ダーチャで生活するための詳細ガイド

また今年も、ロシアの短い夏の季節が終わりを告げた。7月の暑い日々の名残のような9月下旬の暖かい日々は、ロシアのダーチャで過ごした素敵な時間を思い出すのに最適な時間だ。
家族で食事を楽しむ機会もダーチャの主な魅力だ。ここでは厳格な都市的な生活習慣を忘れることができる。ダーチャと言えば伝統的なシシカバブ、魚のスープ、きのこの他、たくさんの野菜や果物がつきものなので、そのメニューにダイエットはないからだ。もう一つのダーチャの楽しみは、冬の季節のためにジャムなどの果物の砂糖煮を作ることだ
ダーチャによっては広大な敷地に離れ家、農園や、家庭用施設、その他の施設がいろいろ揃っている場合もある。初めてロシアのダーチャに訪問するなら、どこに何があるのかを把握できるように、入手可能な場合は地図を手配しておくといいだろう。

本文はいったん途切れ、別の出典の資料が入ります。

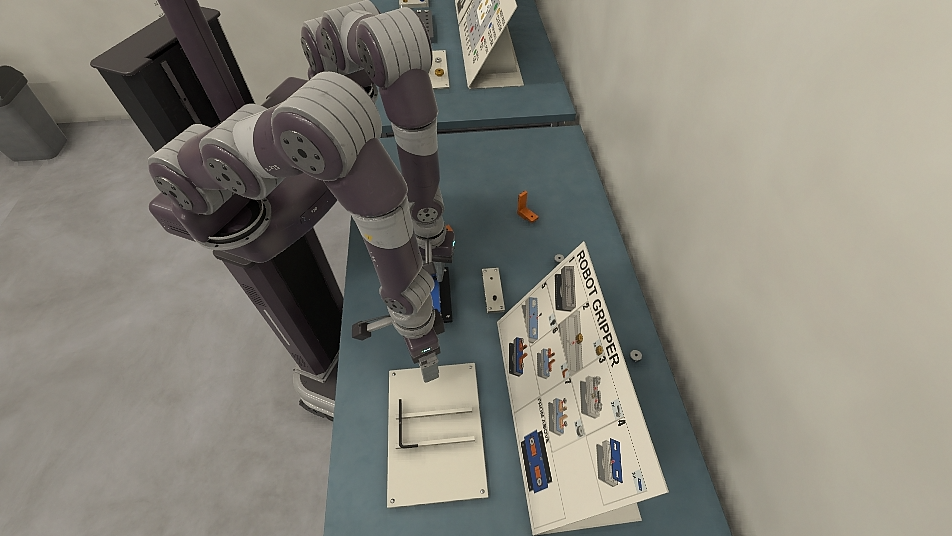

いつも住んでいるバーブシュカ(おばあさん)がいない別荘は、肉の入っていないバーガーのようなものである。バーブシュカはお守りのような存在で、田舎のロマンスの象徴である。多くのロシア人にとって、ダーチャの説明しがたい魅力が具現化されているのは(できれば自分の家族の)バーブシュカの存在なのである。
それに、猫のいないダーチャなんて考えられるだろうか?そんなダーチャはロシアのものではない。それは確かだ。猫は、バーブシュカと同様に、ダーチャ体験とほぼ同義なのだ。猫はネズミだけでなく、周囲の森の中に潜んでいるあらゆる野生の小動物からダーチャを守ってくれている。
ダーチャではどんなことをすればいいのだろう?筋金入りのダーチャ愛好家なら、そのような質問を思いつくことはまずない。多世代にわたるロシア人にとっては、家庭菜園と園芸が人気の娯楽だ。夏になると、ほとんどの人が自らの労働の果実(もちろん野菜やハーブも)を満喫することを好むが、それはおいしいうえに、環境にも優しい。
今年、ロシアのリンゴ収穫は3年連続の豊作だった。9月は、誰もがアップルパイを焼いたりりんごジュースを作るために、芳香に満ちた熟したりんごの箱をダーチャから持ち帰る時期だ。時にはあまりに採れすぎるため、どうすればいいのか困ることもある。
家庭菜園の作業を止めて休憩するとなると、多くのロシア人は釣りに行くのが好きだ。必ずしも夕食にできるほどたくさん釣れるわけではないが、釣りの愛好家に真の喜びをもたらすのは、釣りという行為自体なのだ。
ロシア民衆の通念によれば、一日の労働後にストレスを解消し、病気から身体を守る唯一の方法は、伝統的なバーニャ(蒸し風呂)である。バーニャは技術的な意味でも儀式的な意味でも、正しい方法で加熱し使用することが重要だ。
ロシアのダーチャでの週末は、バーベキューあるいは串刺し肉の直火焼きをしなければ、本当のものとはいえない。伝統の殿堂においては、おそらくバーベキューが最も不可欠なものだろう。ダーチャで行うほとんどの活動と同じように、しばしば結果よりもそれを行うプロセス自体の方が重要なのである。